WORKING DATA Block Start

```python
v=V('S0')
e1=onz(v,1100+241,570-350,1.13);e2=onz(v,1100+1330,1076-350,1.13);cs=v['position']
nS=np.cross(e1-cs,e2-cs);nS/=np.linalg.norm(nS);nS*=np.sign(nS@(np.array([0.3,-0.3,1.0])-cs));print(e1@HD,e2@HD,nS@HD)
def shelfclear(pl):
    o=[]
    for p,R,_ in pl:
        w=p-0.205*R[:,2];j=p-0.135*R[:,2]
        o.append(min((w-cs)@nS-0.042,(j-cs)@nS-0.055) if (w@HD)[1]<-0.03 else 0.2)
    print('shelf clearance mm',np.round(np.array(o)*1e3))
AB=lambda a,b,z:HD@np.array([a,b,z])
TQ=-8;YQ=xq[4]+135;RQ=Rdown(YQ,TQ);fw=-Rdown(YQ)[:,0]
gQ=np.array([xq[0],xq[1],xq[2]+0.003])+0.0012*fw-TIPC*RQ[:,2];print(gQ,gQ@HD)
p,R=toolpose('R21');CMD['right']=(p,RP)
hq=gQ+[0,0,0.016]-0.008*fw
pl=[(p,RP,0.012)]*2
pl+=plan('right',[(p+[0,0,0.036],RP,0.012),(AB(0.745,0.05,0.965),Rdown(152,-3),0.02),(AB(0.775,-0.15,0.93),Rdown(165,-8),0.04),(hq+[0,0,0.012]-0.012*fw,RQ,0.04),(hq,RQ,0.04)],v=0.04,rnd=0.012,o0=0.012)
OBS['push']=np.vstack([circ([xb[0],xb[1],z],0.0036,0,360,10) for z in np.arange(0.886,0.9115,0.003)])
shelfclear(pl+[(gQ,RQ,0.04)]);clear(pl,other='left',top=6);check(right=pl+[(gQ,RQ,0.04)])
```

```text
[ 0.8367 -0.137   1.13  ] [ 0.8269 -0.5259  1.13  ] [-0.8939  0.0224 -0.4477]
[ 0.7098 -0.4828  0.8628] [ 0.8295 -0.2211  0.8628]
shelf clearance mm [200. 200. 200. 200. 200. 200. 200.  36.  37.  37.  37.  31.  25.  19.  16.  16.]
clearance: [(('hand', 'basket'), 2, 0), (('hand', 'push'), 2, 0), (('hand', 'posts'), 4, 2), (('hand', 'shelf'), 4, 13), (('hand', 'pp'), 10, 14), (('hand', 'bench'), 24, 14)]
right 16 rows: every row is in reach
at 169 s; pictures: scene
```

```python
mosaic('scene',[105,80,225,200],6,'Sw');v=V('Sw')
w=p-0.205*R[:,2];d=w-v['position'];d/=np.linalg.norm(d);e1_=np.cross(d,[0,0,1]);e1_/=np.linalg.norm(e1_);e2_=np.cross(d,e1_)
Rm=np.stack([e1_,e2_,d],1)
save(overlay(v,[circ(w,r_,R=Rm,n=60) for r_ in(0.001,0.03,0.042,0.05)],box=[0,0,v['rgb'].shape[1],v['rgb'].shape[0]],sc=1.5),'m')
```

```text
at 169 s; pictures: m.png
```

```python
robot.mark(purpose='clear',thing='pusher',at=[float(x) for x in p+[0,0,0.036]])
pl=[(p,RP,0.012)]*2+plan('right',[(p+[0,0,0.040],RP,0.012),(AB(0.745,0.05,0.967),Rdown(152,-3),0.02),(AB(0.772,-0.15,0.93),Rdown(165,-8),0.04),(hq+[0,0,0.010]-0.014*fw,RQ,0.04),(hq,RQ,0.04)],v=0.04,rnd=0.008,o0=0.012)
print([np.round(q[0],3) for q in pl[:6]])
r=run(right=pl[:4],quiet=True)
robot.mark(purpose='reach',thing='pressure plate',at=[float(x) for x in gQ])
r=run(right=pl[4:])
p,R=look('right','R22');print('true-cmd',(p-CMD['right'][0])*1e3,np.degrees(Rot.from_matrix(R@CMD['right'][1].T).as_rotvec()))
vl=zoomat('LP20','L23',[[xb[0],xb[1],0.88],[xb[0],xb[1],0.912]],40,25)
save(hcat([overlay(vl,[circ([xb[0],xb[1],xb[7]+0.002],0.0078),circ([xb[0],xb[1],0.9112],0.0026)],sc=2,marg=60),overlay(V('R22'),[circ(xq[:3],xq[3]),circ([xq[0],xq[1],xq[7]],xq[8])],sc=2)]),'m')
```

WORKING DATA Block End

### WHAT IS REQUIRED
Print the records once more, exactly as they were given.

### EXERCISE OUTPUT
```python
v=V('S0')
e1=onz(v,1100+241,570-350,1.13);e2=onz(v,1100+1330,1076-350,1.13);cs=v['position']
nS=np.cross(e1-cs,e2-cs);nS/=np.linalg.norm(nS);nS*=np.sign(nS@(np.array([0.3,-0.3,1.0])-cs));print(e1@HD,e2@HD,nS@HD)
def shelfclear(pl):
    o=[]
    for p,R,_ in pl:
        w=p-0.205*R[:,2];j=p-0.135*R[:,2]
        o.append(min((w-cs)@nS-0.042,(j-cs)@nS-0.055) if (w@HD)[1]<-0.03 else 0.2)
    print('shelf clearance mm',np.round(np.array(o)*1e3))
AB=lambda a,b,z:HD@np.array([a,b,z])
TQ=-8;YQ=xq[4]+135;RQ=Rdown(YQ,TQ);fw=-Rdown(YQ)[:,0]
gQ=np.array([xq[0],xq[1],xq[2]+0.003])+0.0012*fw-TIPC*RQ[:,2];print(gQ,gQ@HD)
p,R=toolpose('R21');CMD['right']=(p,RP)
hq=gQ+[0,0,0.016]-0.008*fw
pl=[(p,RP,0.012)]*2
pl+=plan('right',[(p+[0,0,0.036],RP,0.012),(AB(0.745,0.05,0.965),Rdown(152,-3),0.02),(AB(0.775,-0.15,0.93),Rdown(165,-8),0.04),(hq+[0,0,0.012]-0.012*fw,RQ,0.04),(hq,RQ,0.04)],v=0.04,rnd=0.012,o0=0.012)
OBS['push']=np.vstack([circ([xb[0],xb[1],z],0.0036,0,360,10) for z in np.arange(0.886,0.9115,0.003)])
shelfclear(pl+[(gQ,RQ,0.04)]);clear(pl,other='left',top=6);check(right=pl+[(gQ,RQ,0.04)])
```

```text
[ 0.8367 -0.137   1.13  ] [ 0.8269 -0.5259  1.13  ] [-0.8939  0.0224 -0.4477]
[ 0.7098 -0.4828  0.8628] [ 0.8295 -0.2211  0.8628]
shelf clearance mm [200. 200. 200. 200. 200. 200. 200.  36.  37.  37.  37.  31.  25.  19.  16.  16.]
clearance: [(('hand', 'basket'), 2, 0), (('hand', 'push'), 2, 0), (('hand', 'posts'), 4, 2), (('hand', 'shelf'), 4, 13), (('hand', 'pp'), 10, 14), (('hand', 'bench'), 24, 14)]
right 16 rows: every row is in reach
at 169 s; pictures: scene
```

```python
mosaic('scene',[105,80,225,200],6,'Sw');v=V('Sw')
w=p-0.205*R[:,2];d=w-v['position'];d/=np.linalg.norm(d);e1_=np.cross(d,[0,0,1]);e1_/=np.linalg.norm(e1_);e2_=np.cross(d,e1_)
Rm=np.stack([e1_,e2_,d],1)
save(overlay(v,[circ(w,r_,R=Rm,n=60) for r_ in(0.001,0.03,0.042,0.05)],box=[0,0,v['rgb'].shape[1],v['rgb'].shape[0]],sc=1.5),'m')
```

```text
at 169 s; pictures: m.png
```

```python
robot.mark(purpose='clear',thing='pusher',at=[float(x) for x in p+[0,0,0.036]])
pl=[(p,RP,0.012)]*2+plan('right',[(p+[0,0,0.040],RP,0.012),(AB(0.745,0.05,0.967),Rdown(152,-3),0.02),(AB(0.772,-0.15,0.93),Rdown(165,-8),0.04),(hq+[0,0,0.010]-0.014*fw,RQ,0.04),(hq,RQ,0.04)],v=0.04,rnd=0.008,o0=0.012)
print([np.round(q[0],3) for q in pl[:6]])
r=run(right=pl[:4],quiet=True)
robot.mark(purpose='reach',thing='pressure plate',at=[float(x) for x in gQ])
r=run(right=pl[4:])
p,R=look('right','R22');print('true-cmd',(p-CMD['right'][0])*1e3,np.degrees(Rot.from_matrix(R@CMD['right'][1].T).as_rotvec()))
vl=zoomat('LP20','L23',[[xb[0],xb[1],0.88],[xb[0],xb[1],0.912]],40,25)
save(hcat([overlay(vl,[circ([xb[0],xb[1],xb[7]+0.002],0.0078),circ([xb[0],xb[1],0.9112],0.0026)],sc=2,marg=60),overlay(V('R22'),[circ(xq[:3],xq[3]),circ([xq[0],xq[1],xq[7]],xq[8])],sc=2)]),'m')
```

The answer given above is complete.